The Warriors took Game 2 of their second-round series with the Houston Rockets, 115–109. Golden State didn’t play especially well, and the Rockets were able to hang around and give the impression of putting up a fight, but only in the way that a small child can be said to put up a fight while you put your hand on their forehead and let them swing at the air as you hold them at arm’s length.
Some small part of this had to do with James Harden getting his eyeballs raked in the first quarter and spending the middle quarters seeming tentative and uncomfortable as a result. But the larger part of it was Golden State’s various shot-makers just having a response for everything, and then Steve Kerr unleashing the hilariously, violently effective Hampton Five lineup in key moments to just cruise away from the Rockets, like the Road Runner saying “meep meep” and vanishing over the horizon in a cloud of dust.

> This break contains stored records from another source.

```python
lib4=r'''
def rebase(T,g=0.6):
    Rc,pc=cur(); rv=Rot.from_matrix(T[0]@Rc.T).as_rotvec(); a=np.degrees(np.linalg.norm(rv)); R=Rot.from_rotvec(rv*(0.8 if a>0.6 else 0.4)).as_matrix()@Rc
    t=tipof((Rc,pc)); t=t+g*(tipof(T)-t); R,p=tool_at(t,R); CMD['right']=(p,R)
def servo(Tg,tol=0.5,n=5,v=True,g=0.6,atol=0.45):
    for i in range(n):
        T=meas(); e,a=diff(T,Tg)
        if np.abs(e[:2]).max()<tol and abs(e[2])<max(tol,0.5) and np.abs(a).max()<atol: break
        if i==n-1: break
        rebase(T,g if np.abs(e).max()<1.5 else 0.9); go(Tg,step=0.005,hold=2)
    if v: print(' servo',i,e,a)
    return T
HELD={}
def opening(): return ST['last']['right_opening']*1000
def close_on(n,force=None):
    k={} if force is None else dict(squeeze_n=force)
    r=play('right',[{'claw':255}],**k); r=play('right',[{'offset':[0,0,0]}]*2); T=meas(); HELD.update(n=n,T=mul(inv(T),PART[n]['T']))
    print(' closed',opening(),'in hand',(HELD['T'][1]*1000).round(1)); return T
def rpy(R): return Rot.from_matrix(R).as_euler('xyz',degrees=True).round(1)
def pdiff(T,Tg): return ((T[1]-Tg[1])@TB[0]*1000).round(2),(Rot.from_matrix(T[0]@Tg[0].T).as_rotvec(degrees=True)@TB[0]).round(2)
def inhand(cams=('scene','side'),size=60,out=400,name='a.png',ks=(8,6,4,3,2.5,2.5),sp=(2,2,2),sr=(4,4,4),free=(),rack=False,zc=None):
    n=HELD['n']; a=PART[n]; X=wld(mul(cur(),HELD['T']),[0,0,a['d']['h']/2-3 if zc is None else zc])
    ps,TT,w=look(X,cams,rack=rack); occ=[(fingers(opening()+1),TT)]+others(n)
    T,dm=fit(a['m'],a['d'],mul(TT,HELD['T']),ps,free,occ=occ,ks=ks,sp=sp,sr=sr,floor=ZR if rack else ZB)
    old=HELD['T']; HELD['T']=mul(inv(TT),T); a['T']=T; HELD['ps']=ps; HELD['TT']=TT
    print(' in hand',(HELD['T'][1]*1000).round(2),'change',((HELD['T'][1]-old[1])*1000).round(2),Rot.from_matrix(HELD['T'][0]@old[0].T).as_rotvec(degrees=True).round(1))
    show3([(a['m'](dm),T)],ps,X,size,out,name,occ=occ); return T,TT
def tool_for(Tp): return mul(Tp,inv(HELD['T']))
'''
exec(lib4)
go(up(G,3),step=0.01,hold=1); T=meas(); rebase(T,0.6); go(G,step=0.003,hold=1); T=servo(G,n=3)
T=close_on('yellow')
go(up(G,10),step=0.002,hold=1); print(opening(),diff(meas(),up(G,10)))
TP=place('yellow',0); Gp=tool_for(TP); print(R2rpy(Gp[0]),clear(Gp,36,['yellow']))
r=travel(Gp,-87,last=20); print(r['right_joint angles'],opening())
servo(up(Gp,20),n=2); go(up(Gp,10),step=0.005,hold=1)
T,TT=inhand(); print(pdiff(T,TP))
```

That lineup—Steph Curry-Klay Thompson-Andre Iguodala-Kevin Durant-Draymond Green—played 178 minutes together in the regular season and compiled a pristine plus-29.1 net rating, on ridiculous, unfair 70 percent true shooting. Kerr hasn’t been screwing around in this series, scrapping any potential Kevon Looney or Andrew Bogut options in the starting lineup and going straight to the Death Lineup at the opening tip. In Game 1, the lineup played 24 minutes and amassed an ungodly 143.1 offensive rating. Finding some way to keep those minutes close will be the only way for the Rockets to have any chance of advancing. They made progress in Game 2, but not nearly enough.
The definitive Death Lineup run Tuesday came in the fourth quarter, when the Rockets pulled to within six points with about eight minutes left in the game. Kerr chose that moment to replace Shaun Livingston with Andre Iguodala and Kevon Looney with Draymond Green. Harden buried a three to bring the Rockets within a possession, and then the Warriors ripped off a quick dunk-heavy 10–0 run to create some breathing room. The game never got closer than two possessions again. When it mattered, when the game got remotely tight, the Warriors dialed up their ball and player movement and did stuff like this:
Golden State’s Hampton Five lineup put up another absurd 141.4 offensive rating in 13 second-half minutes, which was as much juice as they needed to scamper away from the Rockets. It’s hard to imagine anyone beating the Warriors four times in seven games when their best lineup functions like a shiny red “WIN” button, and has the ability to play genuinely excellent NBA players—looking at you, Clint Capela—all the way off the floor.
It’s starting to feel like the book on this season might already be written. Houston seemed by far to be the Western Conference team best suited to disrupting Golden State’s march to a third consecutive championship, but as close as the first two games of this series have been on the scoreboard, the Warriors haven’t yet seemed especially troubled. Maybe things will be different in Houston? Or maybe the best the Rockets will manage is a serious enough challenge to get the Warriors to stop playing with their food and compete like they mean it for more than five minutes at a time.